BRIEF DESCRIPTION OF THE DRAWINGS

With reference to the appended drawings, below follows a more detailed description of embodiments of the invention cited as examples.

In the drawings:

Fig. 1 illustrates a truck comprising an internal combustion engine that in turn comprises an exhaust gas after-treatment system;

Fig. 2 illustrates an embodiment of a cleaning assembly;

Fig. 3 illustrates a cross-sectional view of the Fig. 2 embodiment;

Fig. 4 illustrates cross-sectional views of the Fig. 2 embodiment when cleaning after-treatment components of different sizes;

Fig. 5 illustrates a cross-sectional view of the Fig. 2 embodiment;

Fig. 6 illustrates a side view of an implementation of a nozzle assembly;

Fig. 7a is a top view of the Fig. 6 implementation of the nozzle assembly; Fig 7b is a top view implementation of an alternative nozzle assembly;

Fig. 8 illustrates a portion of another embodiment of a cleaning assembly;

Fig. 9 illustrates a portion of a further embodiment of a cleaning assembly; Fig. 10 illustrates another embodiment of the cleaning assembly.

It should be noted that the appended drawings are not necessarily drawn to scale and that the dimensions of some features of the present invention may have been exaggerated for the sake of clarity.

DETAILED DESCRIPTION OF PREFERRED EMBODIMENTS

Fig. 1 illustrates a vehicle 10 comprising a chassis 12 and a driver's cab 14 mounted on the chassis 2. Underneath the driver's cab 14 is an internal combustion engine 16, which acts on the drive wheels 18 of the vehicle 10 by way of a drive train 20. The internal combustion engine 16 comprises an exhaust gas after-treatment system 22 which may comprise at least one of the following exhaust gas after-treatment components: an oxidation catalyst, a particle filter and a selective catalytic reduction arrangement (not shown in Fig. 1).

As has been intimated hereinabove, at least one of the components of the exhaust gas after-treatment system may have to be cleaned, e.g. on a regular basis and/or if a degeneration of the component is determined, in order to ensure that the exhaust gas after-treatment system 22 operates in a desired manner.

Fig. 2 illustrates an embodiment of a cleaning assembly 24. The Fig. 2 assembly is suitable for cleaning an internal combustion engine exhaust gas after-treatment component 26. The exhaust gas after-treatment component 26 is in Fig. 2 exemplified as a particle filter, such as a diesel particle filter.
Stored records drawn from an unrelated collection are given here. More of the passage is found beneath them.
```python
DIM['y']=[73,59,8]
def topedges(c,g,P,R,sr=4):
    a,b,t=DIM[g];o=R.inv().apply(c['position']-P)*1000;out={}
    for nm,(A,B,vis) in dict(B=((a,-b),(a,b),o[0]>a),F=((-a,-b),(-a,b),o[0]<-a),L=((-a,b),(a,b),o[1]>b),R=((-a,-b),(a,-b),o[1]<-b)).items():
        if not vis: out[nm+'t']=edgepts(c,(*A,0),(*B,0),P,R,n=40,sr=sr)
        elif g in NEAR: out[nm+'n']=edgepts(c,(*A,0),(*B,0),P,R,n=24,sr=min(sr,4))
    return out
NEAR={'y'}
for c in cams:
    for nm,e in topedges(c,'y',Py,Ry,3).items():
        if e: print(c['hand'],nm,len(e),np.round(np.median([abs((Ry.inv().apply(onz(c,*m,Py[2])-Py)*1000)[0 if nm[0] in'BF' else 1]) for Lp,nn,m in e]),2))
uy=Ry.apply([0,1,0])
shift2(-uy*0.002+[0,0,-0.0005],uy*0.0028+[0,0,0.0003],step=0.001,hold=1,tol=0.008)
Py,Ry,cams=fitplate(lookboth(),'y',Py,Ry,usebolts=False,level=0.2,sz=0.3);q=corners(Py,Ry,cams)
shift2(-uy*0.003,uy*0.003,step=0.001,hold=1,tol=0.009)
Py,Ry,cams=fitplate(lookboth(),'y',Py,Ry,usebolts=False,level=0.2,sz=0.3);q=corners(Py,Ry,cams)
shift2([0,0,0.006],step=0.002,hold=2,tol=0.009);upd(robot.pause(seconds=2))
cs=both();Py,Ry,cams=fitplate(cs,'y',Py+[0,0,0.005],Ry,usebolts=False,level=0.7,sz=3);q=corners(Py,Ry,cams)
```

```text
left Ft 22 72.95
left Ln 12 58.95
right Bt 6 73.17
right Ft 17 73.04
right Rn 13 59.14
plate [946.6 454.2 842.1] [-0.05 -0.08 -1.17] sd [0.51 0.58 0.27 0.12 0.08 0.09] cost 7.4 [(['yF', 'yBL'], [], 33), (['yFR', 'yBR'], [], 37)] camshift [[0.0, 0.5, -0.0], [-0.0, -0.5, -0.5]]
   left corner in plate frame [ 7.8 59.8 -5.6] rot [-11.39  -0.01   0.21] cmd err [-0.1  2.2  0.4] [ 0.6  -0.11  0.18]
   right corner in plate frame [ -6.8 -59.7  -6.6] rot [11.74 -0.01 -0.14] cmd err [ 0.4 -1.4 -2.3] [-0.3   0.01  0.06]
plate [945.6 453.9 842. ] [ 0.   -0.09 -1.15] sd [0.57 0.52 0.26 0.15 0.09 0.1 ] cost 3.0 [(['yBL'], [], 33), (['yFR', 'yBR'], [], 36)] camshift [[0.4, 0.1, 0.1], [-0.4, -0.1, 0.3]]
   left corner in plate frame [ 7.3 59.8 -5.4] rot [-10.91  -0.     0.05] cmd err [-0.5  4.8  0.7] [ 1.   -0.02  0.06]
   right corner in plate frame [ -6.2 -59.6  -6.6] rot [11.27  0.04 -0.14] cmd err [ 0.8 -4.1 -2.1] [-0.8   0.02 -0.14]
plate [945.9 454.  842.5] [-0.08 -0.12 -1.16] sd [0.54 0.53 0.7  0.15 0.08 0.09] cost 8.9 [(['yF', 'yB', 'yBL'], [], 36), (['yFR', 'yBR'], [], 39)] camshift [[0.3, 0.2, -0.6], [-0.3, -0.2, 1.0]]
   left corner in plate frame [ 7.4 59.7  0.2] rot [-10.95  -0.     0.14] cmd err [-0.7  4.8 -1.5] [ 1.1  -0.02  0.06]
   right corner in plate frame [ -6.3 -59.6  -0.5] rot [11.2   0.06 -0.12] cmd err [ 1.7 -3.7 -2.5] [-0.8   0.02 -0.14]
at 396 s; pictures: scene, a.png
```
However, the cleaning assembly 24 may also, or instead, be suitable for cleaning one or more other types of exhaust gas after- treatment components (not shown in Fig. 2).

The Fig. 2 cleaning assembly 24 comprises a retaining assembly 28 adapted to retain the exhaust gas after-treatment component 26 during a component cleaning procedure. The retaining assembly 28 may have a first retention opening with a first diameter D .

Moreover, Fig. 2 illustrates that the retaining assembly 28 may comprise an adapter assembly 30. Purely by way of example, if the cleaning assembly 24 is adapted to clean after-treatment component 26 of different sizes, the first diameter of the first retention opening may be selected such that the retaining assembly 28 can accommodate the largest of the after-treatment components 26 to¾e cleaned.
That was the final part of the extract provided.